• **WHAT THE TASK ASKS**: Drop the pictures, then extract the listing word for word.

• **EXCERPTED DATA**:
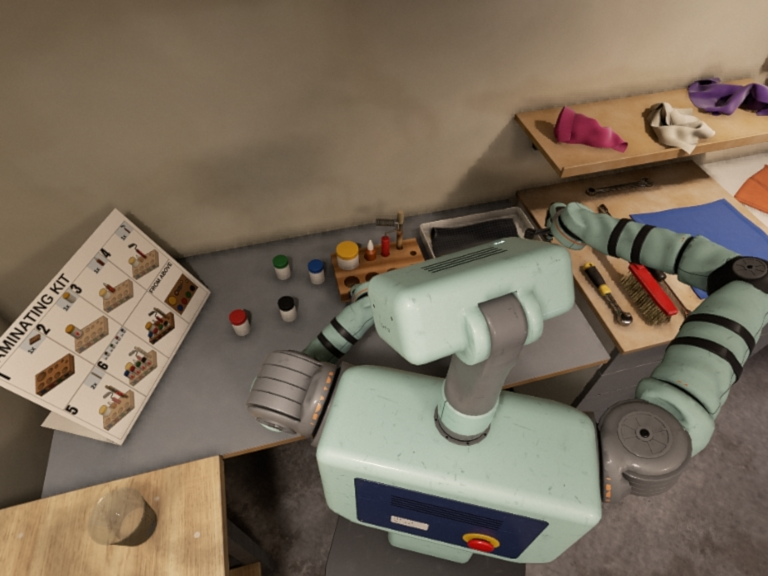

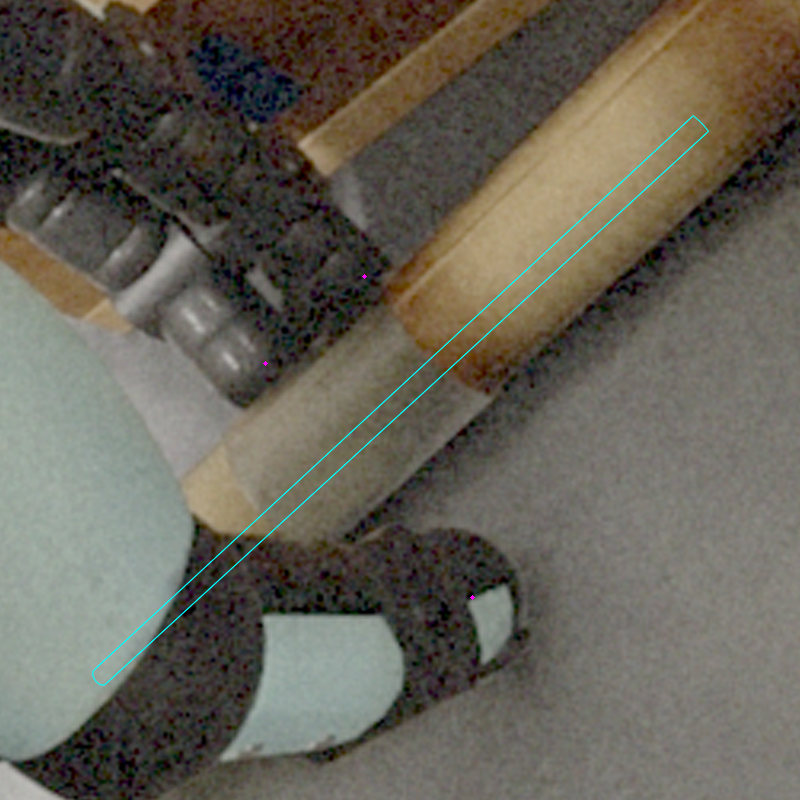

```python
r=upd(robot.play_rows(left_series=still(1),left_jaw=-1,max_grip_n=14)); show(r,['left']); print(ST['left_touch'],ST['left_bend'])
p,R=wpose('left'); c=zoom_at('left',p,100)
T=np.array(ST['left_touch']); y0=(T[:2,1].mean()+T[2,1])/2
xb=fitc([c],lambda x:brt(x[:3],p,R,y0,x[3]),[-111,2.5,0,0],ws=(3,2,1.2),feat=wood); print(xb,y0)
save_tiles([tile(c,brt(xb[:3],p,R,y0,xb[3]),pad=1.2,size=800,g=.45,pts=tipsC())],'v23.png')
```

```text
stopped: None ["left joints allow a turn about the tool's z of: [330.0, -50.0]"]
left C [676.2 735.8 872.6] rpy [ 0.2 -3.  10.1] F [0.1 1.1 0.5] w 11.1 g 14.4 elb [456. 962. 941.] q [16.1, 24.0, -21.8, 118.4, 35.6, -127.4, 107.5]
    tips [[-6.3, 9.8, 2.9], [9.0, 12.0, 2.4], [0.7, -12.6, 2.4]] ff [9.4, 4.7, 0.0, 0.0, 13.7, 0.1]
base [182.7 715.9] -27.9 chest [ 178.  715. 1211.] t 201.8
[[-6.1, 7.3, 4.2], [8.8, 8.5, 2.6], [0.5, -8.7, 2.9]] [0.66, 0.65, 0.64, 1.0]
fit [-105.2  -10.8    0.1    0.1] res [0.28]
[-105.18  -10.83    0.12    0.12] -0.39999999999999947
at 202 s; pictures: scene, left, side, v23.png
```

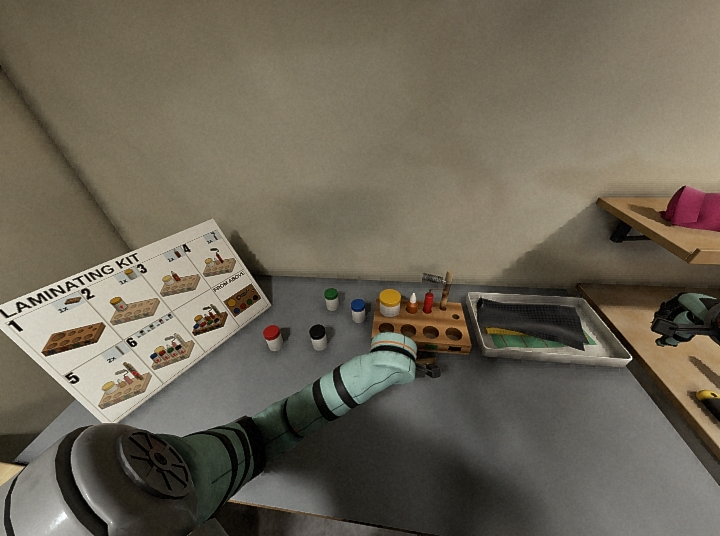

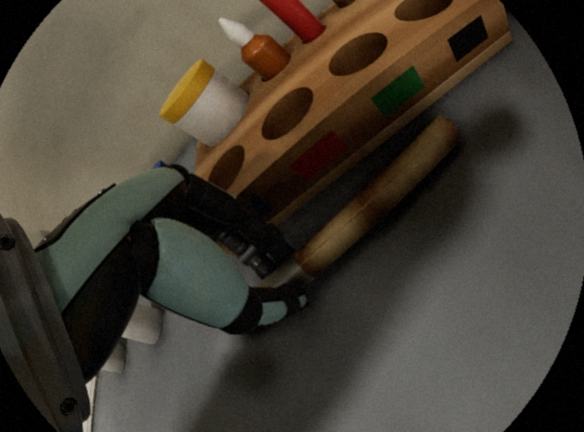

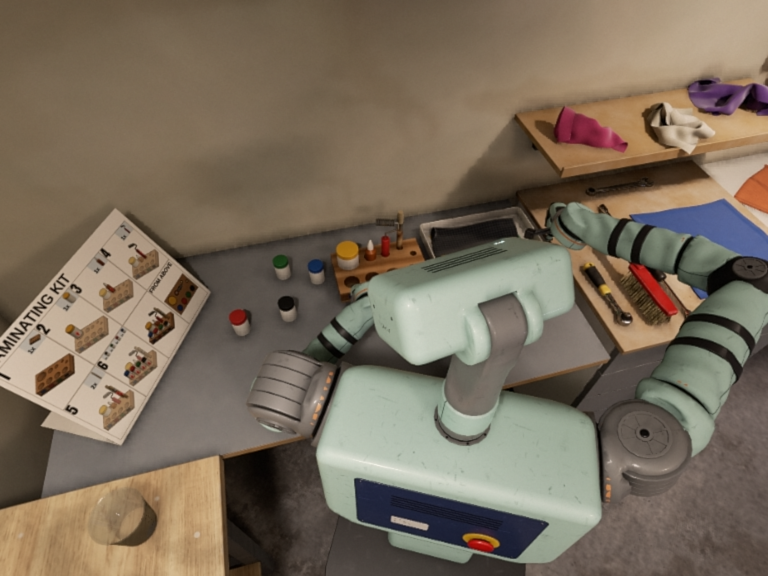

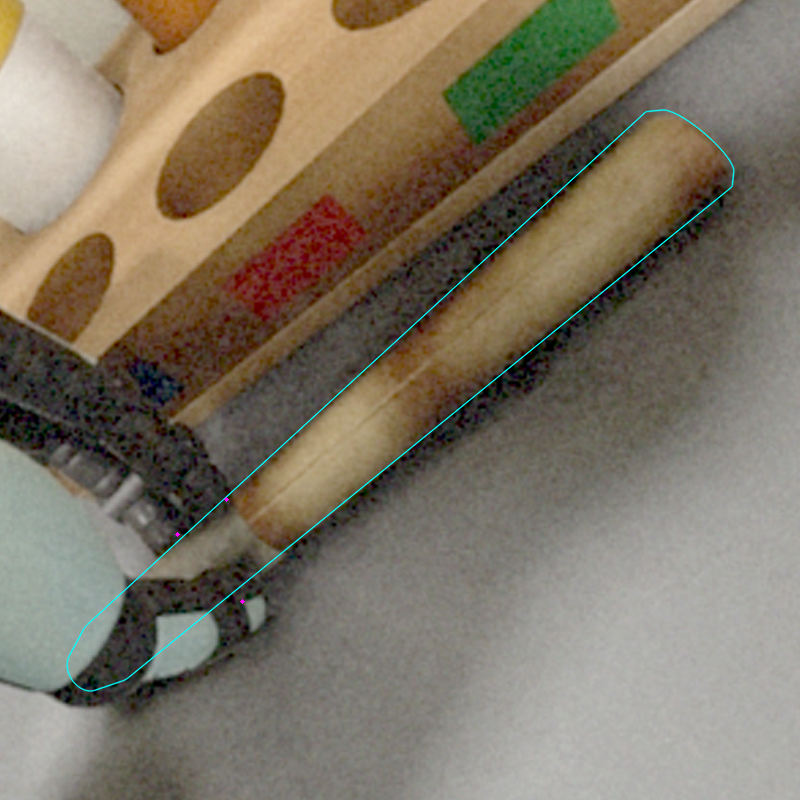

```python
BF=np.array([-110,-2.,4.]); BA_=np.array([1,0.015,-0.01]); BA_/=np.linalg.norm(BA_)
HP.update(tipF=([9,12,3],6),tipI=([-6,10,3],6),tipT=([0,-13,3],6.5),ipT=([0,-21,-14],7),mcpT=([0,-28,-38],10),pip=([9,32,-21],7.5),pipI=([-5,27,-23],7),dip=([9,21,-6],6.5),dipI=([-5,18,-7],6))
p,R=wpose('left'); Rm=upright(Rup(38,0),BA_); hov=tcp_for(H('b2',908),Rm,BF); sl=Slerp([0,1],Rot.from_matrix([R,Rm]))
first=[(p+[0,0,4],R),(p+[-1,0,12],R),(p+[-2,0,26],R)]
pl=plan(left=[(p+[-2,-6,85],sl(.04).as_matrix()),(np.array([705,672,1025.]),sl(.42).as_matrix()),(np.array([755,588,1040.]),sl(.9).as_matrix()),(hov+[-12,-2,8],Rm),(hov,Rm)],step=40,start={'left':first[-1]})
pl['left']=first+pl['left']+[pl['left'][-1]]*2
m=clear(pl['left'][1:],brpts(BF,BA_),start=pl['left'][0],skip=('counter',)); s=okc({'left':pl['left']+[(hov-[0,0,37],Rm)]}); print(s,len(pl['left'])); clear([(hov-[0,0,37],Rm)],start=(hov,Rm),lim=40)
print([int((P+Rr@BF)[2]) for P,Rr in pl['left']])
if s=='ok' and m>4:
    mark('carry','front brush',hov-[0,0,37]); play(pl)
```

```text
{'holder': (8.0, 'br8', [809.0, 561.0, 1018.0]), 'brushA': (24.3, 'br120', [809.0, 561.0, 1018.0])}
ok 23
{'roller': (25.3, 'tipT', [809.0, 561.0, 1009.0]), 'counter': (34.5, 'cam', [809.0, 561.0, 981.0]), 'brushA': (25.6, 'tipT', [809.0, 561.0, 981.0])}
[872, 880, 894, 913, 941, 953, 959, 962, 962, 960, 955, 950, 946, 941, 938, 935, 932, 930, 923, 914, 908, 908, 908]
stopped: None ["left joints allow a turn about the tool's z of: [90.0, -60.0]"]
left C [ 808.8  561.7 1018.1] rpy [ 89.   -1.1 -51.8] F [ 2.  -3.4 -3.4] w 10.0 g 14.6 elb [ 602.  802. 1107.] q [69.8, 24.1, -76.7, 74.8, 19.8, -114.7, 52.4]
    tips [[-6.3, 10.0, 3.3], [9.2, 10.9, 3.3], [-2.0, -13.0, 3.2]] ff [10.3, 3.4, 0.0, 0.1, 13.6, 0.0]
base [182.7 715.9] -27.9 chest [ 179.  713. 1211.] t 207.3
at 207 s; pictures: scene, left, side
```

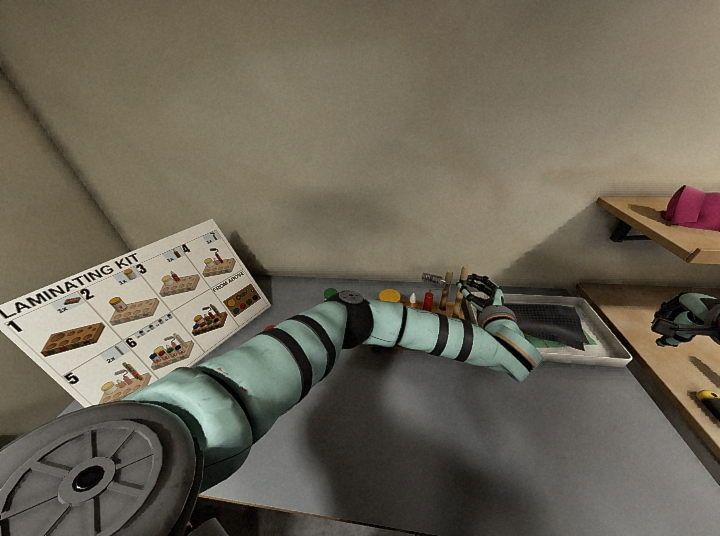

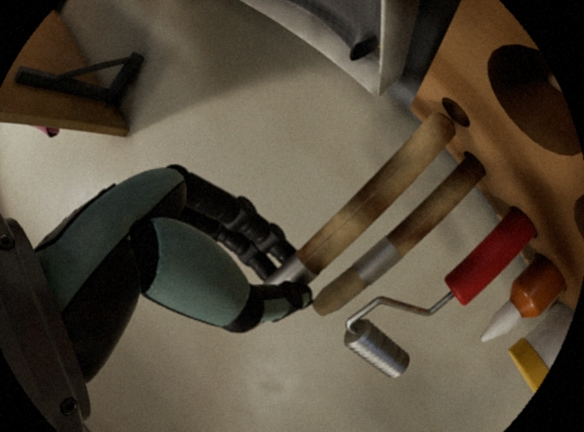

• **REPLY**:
```python
r=upd(robot.play_rows(left_series=still(1),left_jaw=-1,max_grip_n=14)); show(r,['left']); print(ST['left_touch'],ST['left_bend'])
p,R=wpose('left'); c=zoom_at('left',p,100)
T=np.array(ST['left_touch']); y0=(T[:2,1].mean()+T[2,1])/2
xb=fitc([c],lambda x:brt(x[:3],p,R,y0,x[3]),[-111,2.5,0,0],ws=(3,2,1.2),feat=wood); print(xb,y0)
save_tiles([tile(c,brt(xb[:3],p,R,y0,xb[3]),pad=1.2,size=800,g=.45,pts=tipsC())],'v23.png')
```

```text
stopped: None ["left joints allow a turn about the tool's z of: [330.0, -50.0]"]
left C [676.2 735.8 872.6] rpy [ 0.2 -3.  10.1] F [0.1 1.1 0.5] w 11.1 g 14.4 elb [456. 962. 941.] q [16.1, 24.0, -21.8, 118.4, 35.6, -127.4, 107.5]
    tips [[-6.3, 9.8, 2.9], [9.0, 12.0, 2.4], [0.7, -12.6, 2.4]] ff [9.4, 4.7, 0.0, 0.0, 13.7, 0.1]
base [182.7 715.9] -27.9 chest [ 178.  715. 1211.] t 201.8
[[-6.1, 7.3, 4.2], [8.8, 8.5, 2.6], [0.5, -8.7, 2.9]] [0.66, 0.65, 0.64, 1.0]
fit [-105.2  -10.8    0.1    0.1] res [0.28]
[-105.18  -10.83    0.12    0.12] -0.39999999999999947
at 202 s; pictures: scene, left, side, v23.png
```





```python
BF=np.array([-110,-2.,4.]); BA_=np.array([1,0.015,-0.01]); BA_/=np.linalg.norm(BA_)
HP.update(tipF=([9,12,3],6),tipI=([-6,10,3],6),tipT=([0,-13,3],6.5),ipT=([0,-21,-14],7),mcpT=([0,-28,-38],10),pip=([9,32,-21],7.5),pipI=([-5,27,-23],7),dip=([9,21,-6],6.5),dipI=([-5,18,-7],6))
p,R=wpose('left'); Rm=upright(Rup(38,0),BA_); hov=tcp_for(H('b2',908),Rm,BF); sl=Slerp([0,1],Rot.from_matrix([R,Rm]))
first=[(p+[0,0,4],R),(p+[-1,0,12],R),(p+[-2,0,26],R)]
pl=plan(left=[(p+[-2,-6,85],sl(.04).as_matrix()),(np.array([705,672,1025.]),sl(.42).as_matrix()),(np.array([755,588,1040.]),sl(.9).as_matrix()),(hov+[-12,-2,8],Rm),(hov,Rm)],step=40,start={'left':first[-1]})
pl['left']=first+pl['left']+[pl['left'][-1]]*2
m=clear(pl['left'][1:],brpts(BF,BA_),start=pl['left'][0],skip=('counter',)); s=okc({'left':pl['left']+[(hov-[0,0,37],Rm)]}); print(s,len(pl['left'])); clear([(hov-[0,0,37],Rm)],start=(hov,Rm),lim=40)
print([int((P+Rr@BF)[2]) for P,Rr in pl['left']])
if s=='ok' and m>4:
    mark('carry','front brush',hov-[0,0,37]); play(pl)
```

```text
{'holder': (8.0, 'br8', [809.0, 561.0, 1018.0]), 'brushA': (24.3, 'br120', [809.0, 561.0, 1018.0])}
ok 23
{'roller': (25.3, 'tipT', [809.0, 561.0, 1009.0]), 'counter': (34.5, 'cam', [809.0, 561.0, 981.0]), 'brushA': (25.6, 'tipT', [809.0, 561.0, 981.0])}
[872, 880, 894, 913, 941, 953, 959, 962, 962, 960, 955, 950, 946, 941, 938, 935, 932, 930, 923, 914, 908, 908, 908]
stopped: None ["left joints allow a turn about the tool's z of: [90.0, -60.0]"]
left C [ 808.8  561.7 1018.1] rpy [ 89.   -1.1 -51.8] F [ 2.  -3.4 -3.4] w 10.0 g 14.6 elb [ 602.  802. 1107.] q [69.8, 24.1, -76.7, 74.8, 19.8, -114.7, 52.4]
    tips [[-6.3, 10.0, 3.3], [9.2, 10.9, 3.3], [-2.0, -13.0, 3.2]] ff [10.3, 3.4, 0.0, 0.1, 13.6, 0.0]
base [182.7 715.9] -27.9 chest [ 179.  713. 1211.] t 207.3
at 207 s; pictures: scene, left, side
```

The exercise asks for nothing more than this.